Clone, Claude Dubois’ Fall 2013 album release, is made up of two recordings whose full duration is almost exactly the same, at just over 34 minutes – a coincidence that’s not so strange when you consider that both discs contain the exact same material in two different music styles: pop and acoustic.

Few artists have ever considered such a dangerous feat, with the possible exception of Michel Rivard, who came back with a solo acoustic version of Roi de rien (King of Nothing), his most recent album, although essentially in the form of downloadable demos.

Finding two completely different versions of the same music on the same release is an unusual home-studio-era achievement that inspires curiosity. So we asked a few questions of Claude Dubois, who explained that “the original idea was to use this album as a vehicle to freely explore the musical possibilities of the pop version of each song without being afraid of alienating my original fan base by exploring more modern sounds. I felt that they would be more likely to forgive me for it if I also provided them with more sober versions of the same material in the same box. And it worked.”

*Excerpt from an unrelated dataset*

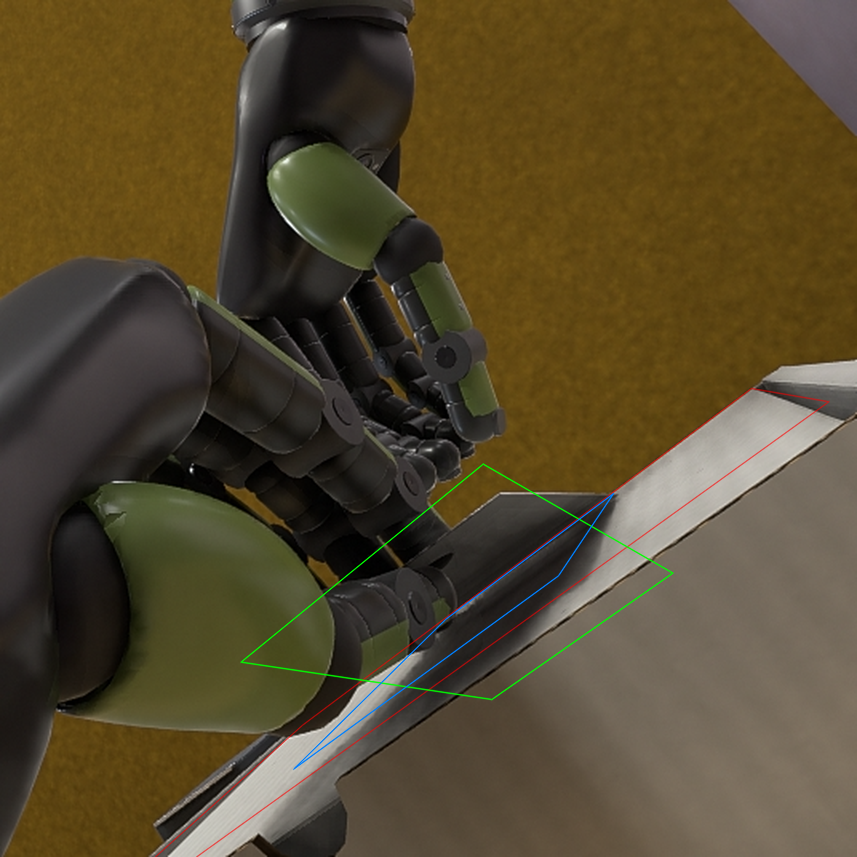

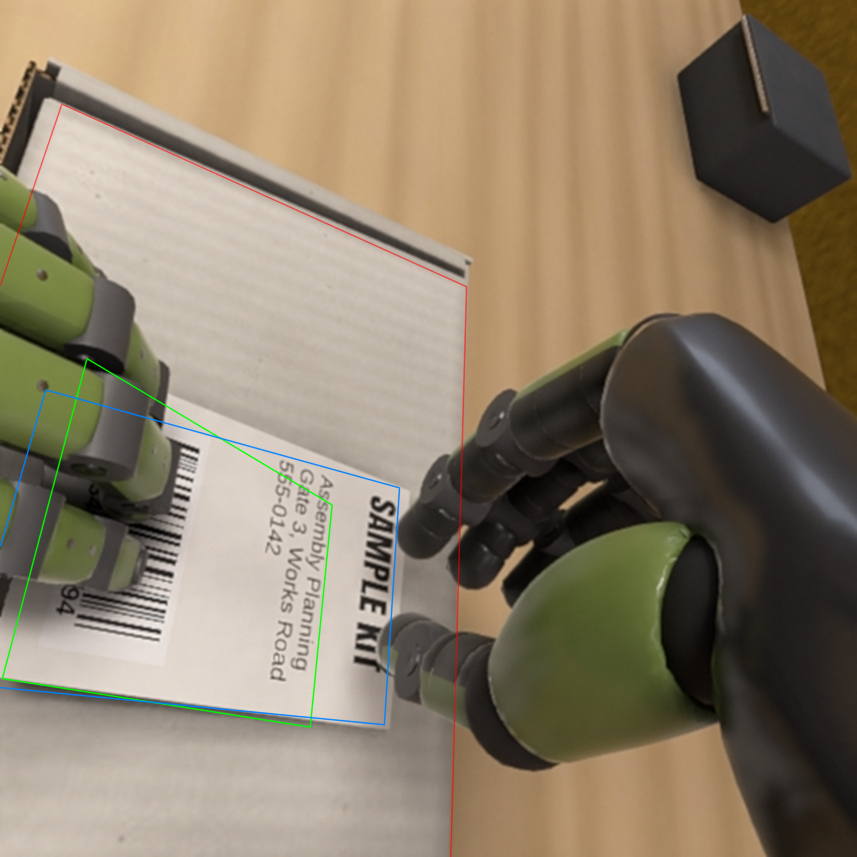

Along the way, Dubois discovered another side of his project that was to strengthen him in his purpose and give it a whole new meaning. “As I was moving back and forth between the two versions of the album’s songs, the meaning of each song started shifting. Early in the process, I had been brash enough to believe that as long as I was using the same tempos and structures, I would be able to use the same vocal tracks for both versions of each song, but it didn’t work out that way.

“I have to create some distance from the music industry to be able to write new songs.”

“Different arrangements called for different vocal treatments. In a pop mode, things are lighter and more relaxed, like in a travel sketchbook. But in an acoustic mode with guitar accompaniment, things become more serious, and you get the feeling that what you’re saying is being heard in a more personal way, so your perception of the song changes.”

Dealing with subjects that are in turn modern (“Textoyable”), personal (“Tout ce que j’ai fait” [“Everything I Did”]), or seldom used in Francophone songwriting (such as the lesbian relationship in “Amoureuse d’une amoureuse”), Clone is the first album of original songs Dubois has released in 10 years. The many reasons for this include the release of duets, Christmas songs and choral albums, a French tour, numerous Quebec concerts and a stint as a judge on the La Voix reality show.

“I have to take some distance from the music industry to be able to write new songs,” he explains. “I can’t be involved in any other activity lest I become influenced by the sounds I hear around me. Bottom line, I don’t find writing easy. Contemplation wouldn’t help either. At one time, probably as an excuse to have a bit of fun in an unfamiliar setting, I used to plan writing on trips, but I find there is more value in just facing a blank page right here at home. I’d rather feel free to take it all in as it’s happening, and them come back home and write a song about it and enjoy it all over again.”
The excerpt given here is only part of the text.